PJ : Des défis, y’en a toujours eu des défis, à chaque jour… Mais en même temps, les défis, c’est souvent juste des blocages qu’on peut craindre. Quand y’a des blocages, il faut faire un autre chemin. C’est sûr que ce qu’on souhaite pour le futur, c’est rassembler plus de communautés anicinapek pour être plus forts. On veut que ce soit nous autres qui allons gérer nos affaires. On veut que ce soit nos modes de fonctionnement, d’approche, de structure. C’est sûr que c’est juste les services sociaux, mais c’est quand même un bon départ de prise en charge complète, c’est une belle opportunité à saisir.
LDL : En terminant, si vous aviez un souhait à formuler pour les enfants anicinapek, ce serait quoi?
PJ : Qu’est-ce qu’on veut leur léguer, à ces enfants là? Une vie déséquilibrée ou bien une belle vie anicinape? Avec Mino Obigiwasin, on dit qu’on veut bien élever les enfants. C’est le rôle des parents, ça. Mais quand le parent, il va pas bien, c’est la famille qui est là, c’est le village, c’est la communauté. C’est nous, Mino Obigiwasin. Chez les Anicinapek, l’enfant, c’est la priorité numéro un. Sans nos enfants, y’a pas de vie. Mais nos enfants aujourd’hui, malgré tout ce qu’on peut faire, ils ne sont pas autant connectés avec la culture qu’avant.

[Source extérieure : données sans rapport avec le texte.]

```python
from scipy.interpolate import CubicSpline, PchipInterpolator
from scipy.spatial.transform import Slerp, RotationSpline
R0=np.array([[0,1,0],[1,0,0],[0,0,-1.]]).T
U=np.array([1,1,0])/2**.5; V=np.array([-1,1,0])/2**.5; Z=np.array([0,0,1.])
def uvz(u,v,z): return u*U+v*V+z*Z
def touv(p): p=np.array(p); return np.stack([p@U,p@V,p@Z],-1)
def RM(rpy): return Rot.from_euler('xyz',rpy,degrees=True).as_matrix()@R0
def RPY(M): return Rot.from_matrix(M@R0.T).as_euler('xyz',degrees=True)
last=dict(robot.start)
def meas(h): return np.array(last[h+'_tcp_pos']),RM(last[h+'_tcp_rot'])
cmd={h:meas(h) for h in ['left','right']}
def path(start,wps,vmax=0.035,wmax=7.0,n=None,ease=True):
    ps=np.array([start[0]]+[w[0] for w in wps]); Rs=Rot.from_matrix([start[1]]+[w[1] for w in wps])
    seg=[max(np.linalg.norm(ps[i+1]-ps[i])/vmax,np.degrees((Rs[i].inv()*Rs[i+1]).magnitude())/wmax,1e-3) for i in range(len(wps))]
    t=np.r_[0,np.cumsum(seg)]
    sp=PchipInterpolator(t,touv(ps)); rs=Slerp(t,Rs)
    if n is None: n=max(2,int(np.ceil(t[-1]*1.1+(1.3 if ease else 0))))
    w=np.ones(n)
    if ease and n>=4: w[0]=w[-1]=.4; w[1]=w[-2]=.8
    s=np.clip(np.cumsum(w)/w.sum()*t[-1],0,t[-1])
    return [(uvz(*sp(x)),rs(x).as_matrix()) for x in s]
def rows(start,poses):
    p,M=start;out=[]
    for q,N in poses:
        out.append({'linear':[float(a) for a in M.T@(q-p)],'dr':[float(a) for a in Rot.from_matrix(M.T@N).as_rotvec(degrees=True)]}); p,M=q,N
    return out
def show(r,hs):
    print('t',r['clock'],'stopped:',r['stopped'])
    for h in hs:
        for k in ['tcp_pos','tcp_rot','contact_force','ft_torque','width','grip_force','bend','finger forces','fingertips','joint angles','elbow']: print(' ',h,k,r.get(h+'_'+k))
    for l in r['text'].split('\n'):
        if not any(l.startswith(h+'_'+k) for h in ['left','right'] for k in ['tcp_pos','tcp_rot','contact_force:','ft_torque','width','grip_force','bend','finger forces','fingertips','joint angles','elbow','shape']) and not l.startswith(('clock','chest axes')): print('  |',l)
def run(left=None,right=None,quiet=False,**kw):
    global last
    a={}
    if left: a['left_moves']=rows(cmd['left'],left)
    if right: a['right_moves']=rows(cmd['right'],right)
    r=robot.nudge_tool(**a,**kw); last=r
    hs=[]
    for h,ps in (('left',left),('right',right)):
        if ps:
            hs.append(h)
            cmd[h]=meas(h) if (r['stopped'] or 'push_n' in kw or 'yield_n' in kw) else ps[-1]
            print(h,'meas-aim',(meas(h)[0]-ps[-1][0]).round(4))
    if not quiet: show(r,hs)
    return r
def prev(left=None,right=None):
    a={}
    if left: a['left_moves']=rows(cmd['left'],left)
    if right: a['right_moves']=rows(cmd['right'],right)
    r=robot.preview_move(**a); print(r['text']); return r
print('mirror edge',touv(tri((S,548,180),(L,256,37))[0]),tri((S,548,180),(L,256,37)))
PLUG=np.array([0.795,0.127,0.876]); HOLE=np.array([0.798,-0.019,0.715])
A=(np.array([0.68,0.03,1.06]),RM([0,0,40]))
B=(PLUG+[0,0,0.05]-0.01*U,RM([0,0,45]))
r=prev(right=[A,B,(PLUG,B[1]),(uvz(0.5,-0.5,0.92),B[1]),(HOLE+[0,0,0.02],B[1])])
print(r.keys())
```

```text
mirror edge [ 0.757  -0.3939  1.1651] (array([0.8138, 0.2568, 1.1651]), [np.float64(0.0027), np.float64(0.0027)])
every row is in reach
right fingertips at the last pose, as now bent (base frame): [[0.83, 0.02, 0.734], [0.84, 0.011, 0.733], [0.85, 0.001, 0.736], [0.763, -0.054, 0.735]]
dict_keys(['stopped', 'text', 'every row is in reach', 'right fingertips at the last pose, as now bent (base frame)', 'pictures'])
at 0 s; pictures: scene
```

On croise la vie moderne pis la vie occidentale dans nos villages avec l’internet, l’eau courante, la mode, les industries, la consommation… même la bouffe! C’est dur pour eux de pratiquer la tradition. Oui, on y va à la chasse, on y va encore dans la forêt, mais y’en a qui y vont pas du tout. Et c’est ça qui est triste. Je souhaite que les jeunes anicinapek un jour jouent le rôle de protecteur de la nature.